- Ты вообще соображаешь, что наделал?!
- Спас невинное создание от бесовского произвола!
Послушник рано обрадовался. Глупое животное помчалось напролом сквозь пресловутые розы, зацепилось поводком и отчаянно заскребло лапами, пытаясь вывернуться из ошейника.
- Ага! - Маг подхватил лопату. Микол пихнул его локтем, чуть не сбив с ног, и, прихрамывая, сам кинулся к псу.
Колдун нагнал послушника уже у могилы. Они снова сошлись нос к носу: у одного дрын, у другого лопата, посередине - серебристые эльфийские розы «Нежный поцелуй». Псина отчаялась вырваться, села и завыла - пронзительно, тоскливо. Тоже, видать, кому-то молилась.
Пришлось орать и противникам.
- Ты что, балда, не понимаешь: когда оно всех собак в селе сожрет, то с голодухи за людей примется!
- Это святая земля!
- Вот заладил!..
- В ней нету никакого зла!
- А при чем одно к другому?!
- Боги хранят свою паству!
- Да, у вас тут неплохой магический фон, но это не мешает закукливанию усопса, даже наоборот!
- У нас тут - благодать Господня!
- Ничего себе у вас понятия о благодати! Девять собак уже пропало и, между прочим, один козел! А если кое-кто не прекратит по погосту шляться и умным людям мешать, два козла будет!
- От козла слышу! - Дрын звучно скрестился с лопатой. Потом лопата с дрыном: маг тоже был не дурак помахаться. - Наколдовал какого-то паскудства, а теперь отбрехивается!
- Я?! Нечего псов всяких тут хоронить!
Микол задохнулся от праведного гнева:
- Ты кого из наших добрых прихожан псом обозвать посмел?!
- Пса!
Надгробный холм брызнул в стороны, как будто под ним покоилась бочка с молодым, слишком бурно забродившим вином. Розовый куст, трепеща листвой, взвился вверх и на манер омелы засел в развилке березы. Куда улепетнула освободившаяся собачонка, Микол не разглядел: его самого отшвырнуло назад, так приложив к соседнему кресту, что тот, похоже, до конца жизни пропечатался у послушника на спине.

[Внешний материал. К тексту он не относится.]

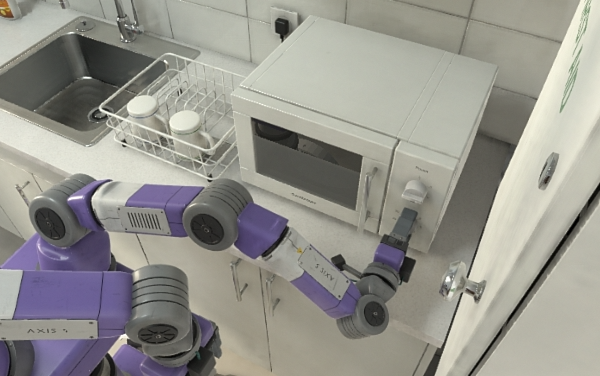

А из могильной тьмы беззвучным, неестественно-текучим прыжком выметнулся огромный зверь. На груди и воротнике слипшаяся шерсть успела переродиться в треугольные роговые пластины, по бокам они только проклевывались сквозь гниющие комья. Морда, и при жизни способная вместить голову ребенка, вытянулась вдвое. Клыки не изменились (куда уж больше, пасть не закроется!) - зато ими стали все зубы до единого. На шее бесовской насмешкой болтался ошейник с разлохмаченным бантом.
- Что... Что это, боги?! - возопил Микол, загораживаясь дрыном, который так и не выпустил из рук.
- Говорю ж тебе, придурку - ус’опес! - гаркнули Всевышние. - Закопали пса на святом погосте, молебен как по человеку отслужили, а потом удивляются!